Saturday, November 27, 2010

'You can't just say I love you, You have to live I love you.'

I could live a life of Marvel, But I choose a life of love.

I sat in the shower today, that is right. I sat.
I didn't have the energy to stand, the strength to stay upright.
So I sat, and felt the water hit my head, run through my hair.

I remember sitting there, thinking. 'Why can't all rain be this warm?'
And for a second, I didn't focus on the warmth washing over my shoulders and spine.
But the sound of the water pounding down on the metal of my bathtub,
the individual drops hitting my palms, and the rest as it seeps in the cracks and folds
of where my legs bend, my head hangs, and my eyes close.

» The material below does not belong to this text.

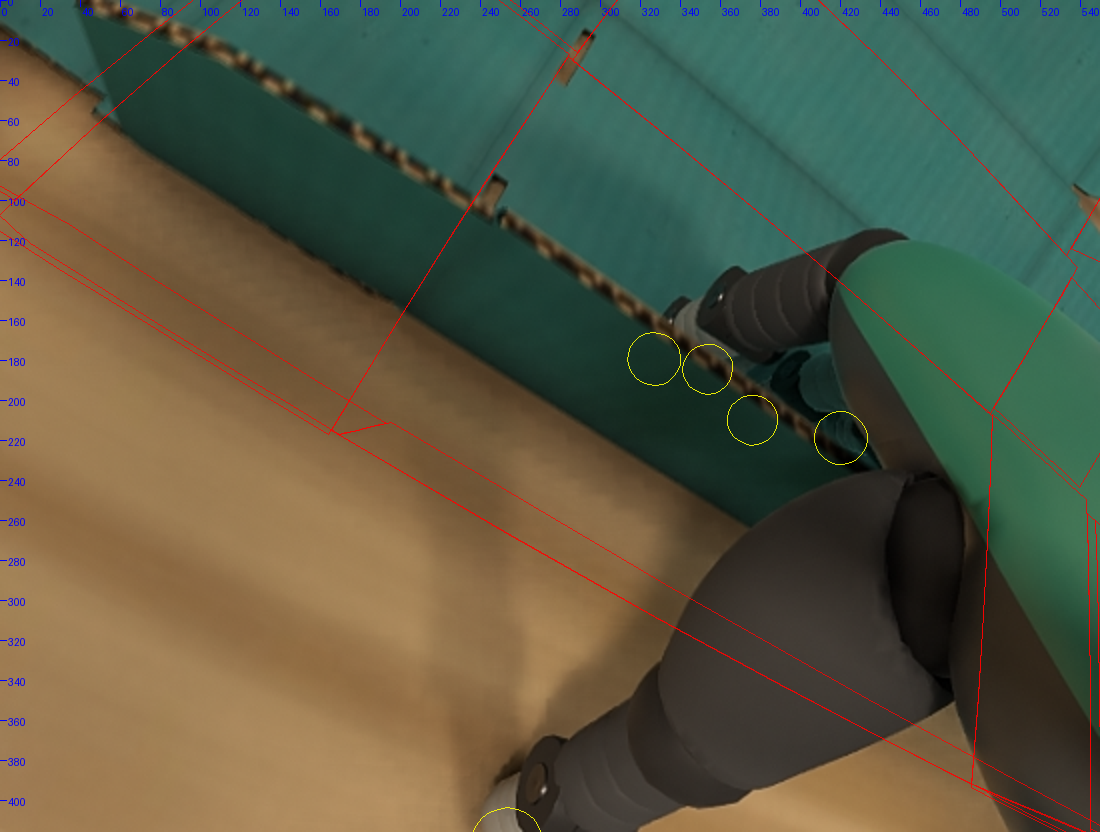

It reminded me of something, the only thing, thought I cannot remember the name;
that I learned in psychology. The things in our brain we are so used to we turn off.
I hate the things I am used to, I want to learn the things I don't anymore.

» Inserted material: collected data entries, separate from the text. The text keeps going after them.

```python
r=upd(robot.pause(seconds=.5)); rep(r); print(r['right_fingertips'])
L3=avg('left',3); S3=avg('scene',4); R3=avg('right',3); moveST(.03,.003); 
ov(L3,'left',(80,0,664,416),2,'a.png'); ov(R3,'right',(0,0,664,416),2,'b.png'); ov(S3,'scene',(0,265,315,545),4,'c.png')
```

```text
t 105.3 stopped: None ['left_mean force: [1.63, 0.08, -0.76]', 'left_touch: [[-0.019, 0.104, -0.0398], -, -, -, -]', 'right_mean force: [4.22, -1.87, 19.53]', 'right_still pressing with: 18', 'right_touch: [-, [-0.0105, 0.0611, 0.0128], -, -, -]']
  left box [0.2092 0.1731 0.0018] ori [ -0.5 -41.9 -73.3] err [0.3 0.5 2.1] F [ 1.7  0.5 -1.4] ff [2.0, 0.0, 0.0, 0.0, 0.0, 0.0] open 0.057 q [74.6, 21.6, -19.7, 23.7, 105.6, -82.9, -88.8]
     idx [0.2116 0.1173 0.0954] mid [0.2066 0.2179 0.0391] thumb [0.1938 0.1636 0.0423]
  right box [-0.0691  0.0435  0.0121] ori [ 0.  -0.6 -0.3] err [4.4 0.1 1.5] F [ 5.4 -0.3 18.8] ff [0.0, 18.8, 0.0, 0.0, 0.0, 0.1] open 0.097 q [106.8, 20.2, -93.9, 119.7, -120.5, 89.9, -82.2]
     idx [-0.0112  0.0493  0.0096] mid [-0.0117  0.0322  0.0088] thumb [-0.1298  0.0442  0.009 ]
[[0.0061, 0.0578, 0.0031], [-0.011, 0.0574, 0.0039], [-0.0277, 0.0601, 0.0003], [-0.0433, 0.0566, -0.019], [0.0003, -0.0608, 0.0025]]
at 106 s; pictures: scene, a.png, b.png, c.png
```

I thought I was. I always have been afraid for the things that betrayed me.
Water, you swept me under your waves, depriving me the thing I know best.
To breathe.
And all you boys who broke my heart, who I took a risk to trust, who I put my heart into love.
You took the thing I knew best, the ability, to breathe.

Whats worse, being with someone who doesn't love you... Or not being with someone who does?
All I have ever wanted in my life, but never really had, was stability. The comfort to know,
what I had was security.

I remember the day I felt it hit me, those fireworks feelings, that rush that hits you when everything goes right? He held my hand behind the seat, and listened to me as I vented the things I don't care about, care to much about and hate about my life.
We went for a stroll under the dark lights, and I kissed him; it honestly never felt so right.
I never made the move to kiss a boy before, I was a virgin at it I suppose.
From that day, my life changed.

How is it fair, that you can have the benefits, the girl who loves you, her body, her lips,
her eyes only for you. That she will wait for you, and wont stop caring, because you mean that much. When she has every reason to walk away from you. And not look back?
And you cant even do her the decency, of saying she is your girl. Claiming ownership, or even.
Saying you are seeing each other, no obligations to be with anyone else, or even to say your are the BF/GF relationship. But just the courtesy so the world knows, you still have the interest and you still have the care. As much as I want to kiss you and sleep with you, and love you. I need something in return, I refuse to be the friends the benefits, or the fuck buddy.
Its to easy for you, to hard for me.

Have the respect, to care about me.

Its like sitting in the shower, you don't realize all the little things around you. Until they slowly hit you, and how much they matter. That is love isn't it?
I am not a patient person, and I don't do well with what I cannot understand.
There is a lyric, from some song I don't remember.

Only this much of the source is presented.